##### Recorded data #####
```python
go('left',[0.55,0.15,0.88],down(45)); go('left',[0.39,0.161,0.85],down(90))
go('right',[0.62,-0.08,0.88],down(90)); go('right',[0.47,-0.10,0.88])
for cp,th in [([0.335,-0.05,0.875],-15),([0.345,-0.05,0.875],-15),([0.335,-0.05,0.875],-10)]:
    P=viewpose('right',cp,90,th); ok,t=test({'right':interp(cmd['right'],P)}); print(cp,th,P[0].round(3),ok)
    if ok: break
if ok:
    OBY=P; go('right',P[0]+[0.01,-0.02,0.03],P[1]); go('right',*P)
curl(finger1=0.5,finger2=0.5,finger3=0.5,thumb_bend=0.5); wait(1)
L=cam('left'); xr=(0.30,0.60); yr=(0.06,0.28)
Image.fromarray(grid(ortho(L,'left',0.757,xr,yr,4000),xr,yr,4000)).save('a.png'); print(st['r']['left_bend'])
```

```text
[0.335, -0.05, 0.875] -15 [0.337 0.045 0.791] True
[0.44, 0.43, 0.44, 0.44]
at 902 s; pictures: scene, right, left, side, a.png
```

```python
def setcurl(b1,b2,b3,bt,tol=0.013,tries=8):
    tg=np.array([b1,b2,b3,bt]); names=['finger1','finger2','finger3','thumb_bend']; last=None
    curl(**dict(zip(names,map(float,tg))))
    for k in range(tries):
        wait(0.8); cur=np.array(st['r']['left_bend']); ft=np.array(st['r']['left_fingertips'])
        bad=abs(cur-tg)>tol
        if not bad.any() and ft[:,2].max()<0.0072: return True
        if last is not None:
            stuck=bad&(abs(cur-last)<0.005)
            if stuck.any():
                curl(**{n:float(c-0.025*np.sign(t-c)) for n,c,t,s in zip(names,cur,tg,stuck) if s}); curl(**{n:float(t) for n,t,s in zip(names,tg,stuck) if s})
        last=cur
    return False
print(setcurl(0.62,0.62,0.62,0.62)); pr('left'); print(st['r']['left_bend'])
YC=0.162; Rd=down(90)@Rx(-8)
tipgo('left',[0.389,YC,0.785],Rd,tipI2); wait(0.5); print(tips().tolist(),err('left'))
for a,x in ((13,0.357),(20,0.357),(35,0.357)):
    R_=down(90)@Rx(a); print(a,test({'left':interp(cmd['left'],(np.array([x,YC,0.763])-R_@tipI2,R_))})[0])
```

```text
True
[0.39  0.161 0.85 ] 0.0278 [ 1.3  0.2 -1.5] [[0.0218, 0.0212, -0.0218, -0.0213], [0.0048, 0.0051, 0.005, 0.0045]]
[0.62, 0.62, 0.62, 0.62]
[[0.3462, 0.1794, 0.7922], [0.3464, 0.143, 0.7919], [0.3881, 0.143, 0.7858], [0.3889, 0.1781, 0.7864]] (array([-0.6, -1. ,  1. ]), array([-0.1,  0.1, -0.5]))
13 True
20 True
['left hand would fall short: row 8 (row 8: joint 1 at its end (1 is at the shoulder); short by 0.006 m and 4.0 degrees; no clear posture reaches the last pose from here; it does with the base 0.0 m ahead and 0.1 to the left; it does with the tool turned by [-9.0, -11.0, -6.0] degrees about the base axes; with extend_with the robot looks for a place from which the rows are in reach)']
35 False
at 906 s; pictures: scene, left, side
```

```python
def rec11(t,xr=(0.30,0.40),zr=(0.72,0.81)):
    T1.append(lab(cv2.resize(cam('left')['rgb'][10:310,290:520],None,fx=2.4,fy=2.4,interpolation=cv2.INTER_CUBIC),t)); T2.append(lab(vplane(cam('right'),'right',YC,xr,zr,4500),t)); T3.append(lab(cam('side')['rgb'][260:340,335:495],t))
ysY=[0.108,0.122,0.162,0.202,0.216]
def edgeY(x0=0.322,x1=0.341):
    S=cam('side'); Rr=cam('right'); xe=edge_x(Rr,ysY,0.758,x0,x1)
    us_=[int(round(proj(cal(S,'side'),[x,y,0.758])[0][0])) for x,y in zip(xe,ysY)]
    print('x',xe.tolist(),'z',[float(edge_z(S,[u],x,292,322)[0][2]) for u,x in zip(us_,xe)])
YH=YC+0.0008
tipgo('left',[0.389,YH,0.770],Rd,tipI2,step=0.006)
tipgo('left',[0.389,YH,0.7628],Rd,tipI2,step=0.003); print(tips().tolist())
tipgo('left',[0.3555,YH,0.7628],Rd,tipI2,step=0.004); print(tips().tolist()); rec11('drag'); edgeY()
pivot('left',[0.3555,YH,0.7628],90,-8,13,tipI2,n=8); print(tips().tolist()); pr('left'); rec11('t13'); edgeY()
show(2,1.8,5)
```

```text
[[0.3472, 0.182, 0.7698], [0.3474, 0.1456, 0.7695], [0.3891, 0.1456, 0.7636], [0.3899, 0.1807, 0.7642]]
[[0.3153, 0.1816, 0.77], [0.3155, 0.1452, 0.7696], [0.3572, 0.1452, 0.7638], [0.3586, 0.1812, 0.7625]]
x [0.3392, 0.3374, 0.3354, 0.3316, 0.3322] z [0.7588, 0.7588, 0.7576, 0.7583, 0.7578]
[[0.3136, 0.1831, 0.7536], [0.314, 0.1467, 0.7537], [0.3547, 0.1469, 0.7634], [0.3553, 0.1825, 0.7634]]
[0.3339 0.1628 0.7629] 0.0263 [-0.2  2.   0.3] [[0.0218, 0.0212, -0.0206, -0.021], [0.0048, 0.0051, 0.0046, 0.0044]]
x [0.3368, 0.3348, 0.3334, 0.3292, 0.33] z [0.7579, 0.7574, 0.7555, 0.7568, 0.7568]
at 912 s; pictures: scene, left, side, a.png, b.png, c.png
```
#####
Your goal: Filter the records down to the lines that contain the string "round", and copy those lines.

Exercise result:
    P=viewpose('right',cp,90,th); ok,t=test({'right':interp(cmd['right'],P)}); print(cp,th,P[0].round(3),ok)
    us_=[int(round(proj(cal(S,'side'),[x,y,0.758])[0][0])) for x,y in zip(xe,ysY)]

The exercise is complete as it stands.